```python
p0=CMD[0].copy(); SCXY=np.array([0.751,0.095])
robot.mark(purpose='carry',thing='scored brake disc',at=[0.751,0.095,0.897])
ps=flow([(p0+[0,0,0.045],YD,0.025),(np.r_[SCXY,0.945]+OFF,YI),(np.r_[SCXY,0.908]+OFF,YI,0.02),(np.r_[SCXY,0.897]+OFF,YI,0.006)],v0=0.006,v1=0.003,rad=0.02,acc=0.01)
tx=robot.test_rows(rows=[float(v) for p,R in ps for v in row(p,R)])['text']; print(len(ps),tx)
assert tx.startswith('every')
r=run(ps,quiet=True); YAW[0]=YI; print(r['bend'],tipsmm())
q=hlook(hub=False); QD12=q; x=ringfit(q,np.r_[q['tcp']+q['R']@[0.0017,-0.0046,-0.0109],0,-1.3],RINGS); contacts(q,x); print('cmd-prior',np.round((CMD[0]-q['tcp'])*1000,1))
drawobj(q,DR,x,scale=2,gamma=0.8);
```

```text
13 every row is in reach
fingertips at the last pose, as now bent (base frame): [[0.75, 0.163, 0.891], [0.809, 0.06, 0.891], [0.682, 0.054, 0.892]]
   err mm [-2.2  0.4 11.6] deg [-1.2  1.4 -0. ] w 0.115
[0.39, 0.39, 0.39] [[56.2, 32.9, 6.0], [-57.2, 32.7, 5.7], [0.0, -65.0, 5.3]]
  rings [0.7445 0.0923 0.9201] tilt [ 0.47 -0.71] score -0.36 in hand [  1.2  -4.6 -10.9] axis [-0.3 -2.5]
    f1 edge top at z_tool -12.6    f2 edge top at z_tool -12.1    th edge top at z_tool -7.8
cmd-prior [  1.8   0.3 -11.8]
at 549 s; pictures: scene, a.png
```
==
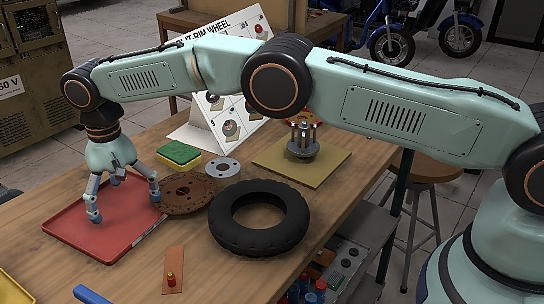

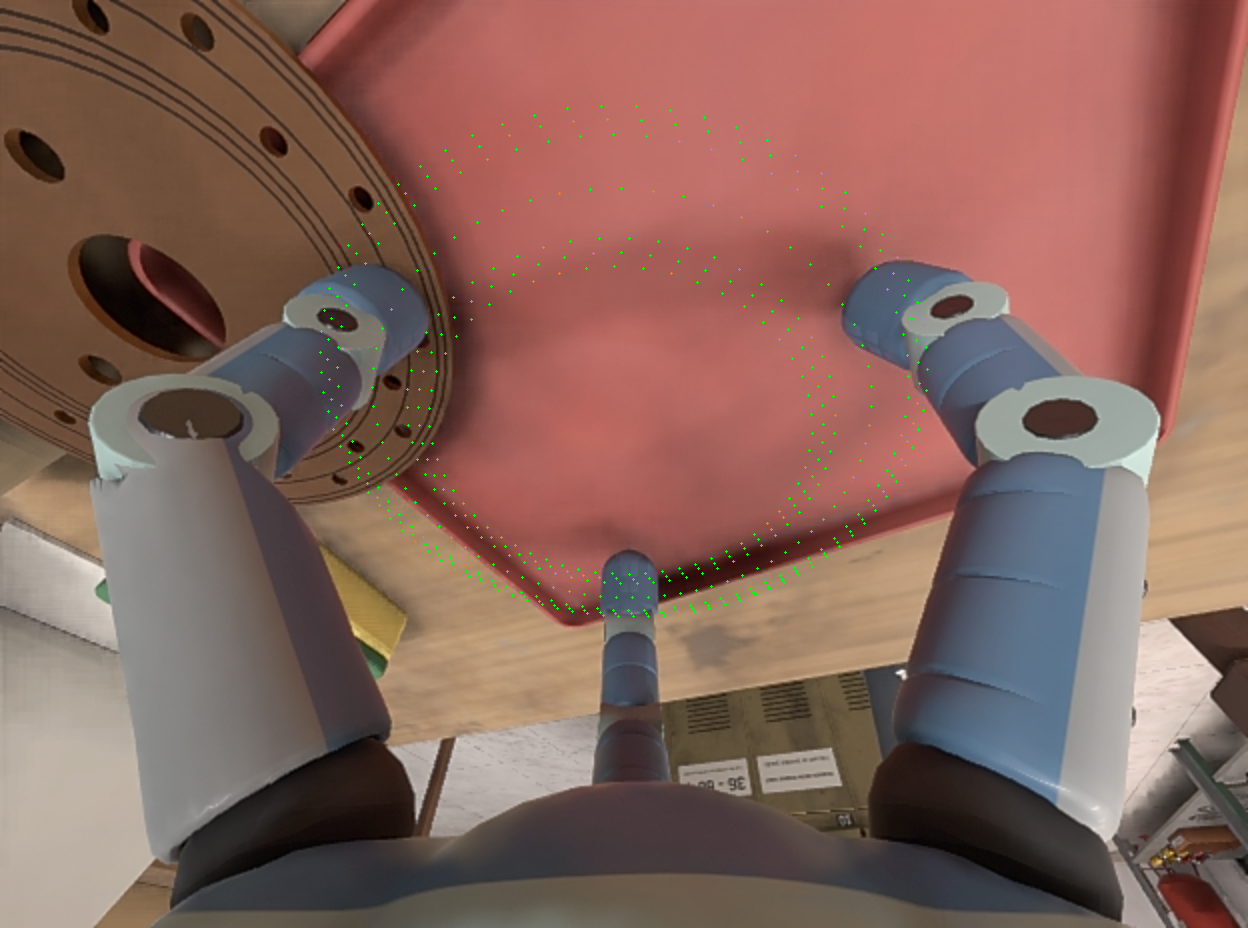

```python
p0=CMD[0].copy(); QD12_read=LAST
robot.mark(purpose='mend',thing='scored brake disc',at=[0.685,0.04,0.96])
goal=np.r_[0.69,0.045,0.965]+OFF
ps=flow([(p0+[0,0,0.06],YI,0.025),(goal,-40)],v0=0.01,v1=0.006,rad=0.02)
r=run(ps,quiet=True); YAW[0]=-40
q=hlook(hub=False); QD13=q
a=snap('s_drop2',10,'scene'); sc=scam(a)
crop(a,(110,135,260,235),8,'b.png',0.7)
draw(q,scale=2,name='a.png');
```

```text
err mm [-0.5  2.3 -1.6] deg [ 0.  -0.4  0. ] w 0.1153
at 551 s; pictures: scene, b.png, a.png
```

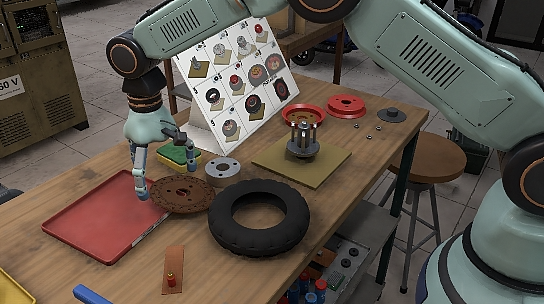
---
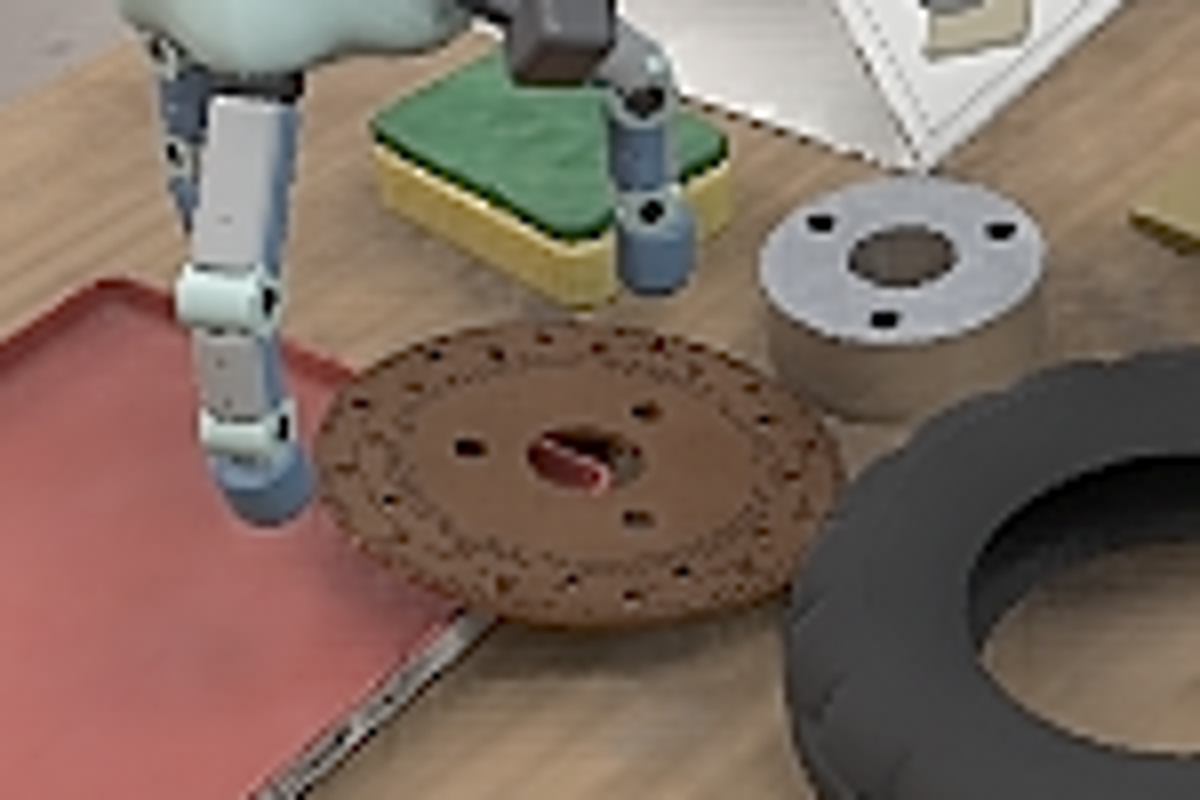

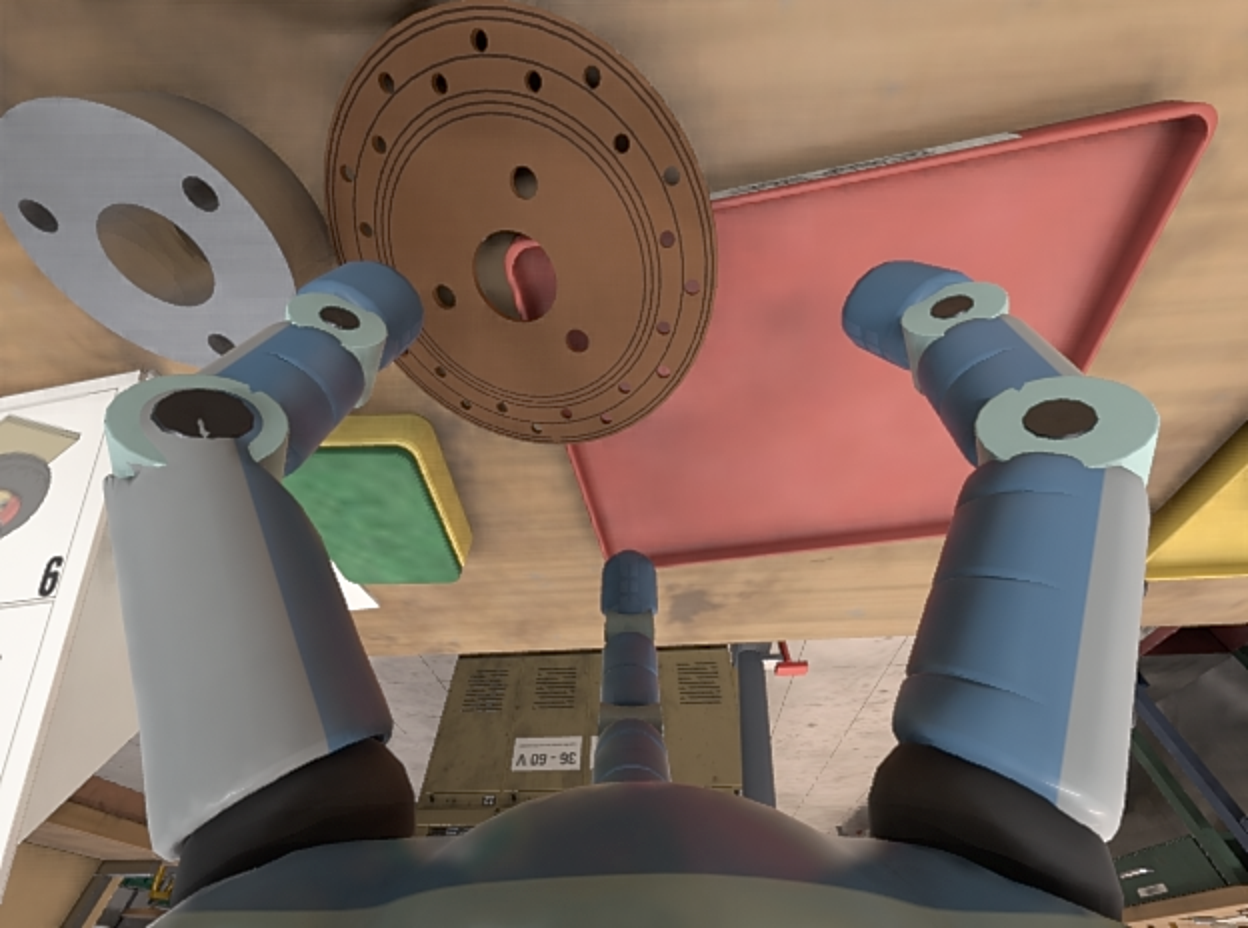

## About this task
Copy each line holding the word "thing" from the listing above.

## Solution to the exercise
robot.mark(purpose='carry',thing='scored brake disc',at=[0.751,0.095,0.897])
robot.mark(purpose='mend',thing='scored brake disc',at=[0.685,0.04,0.96])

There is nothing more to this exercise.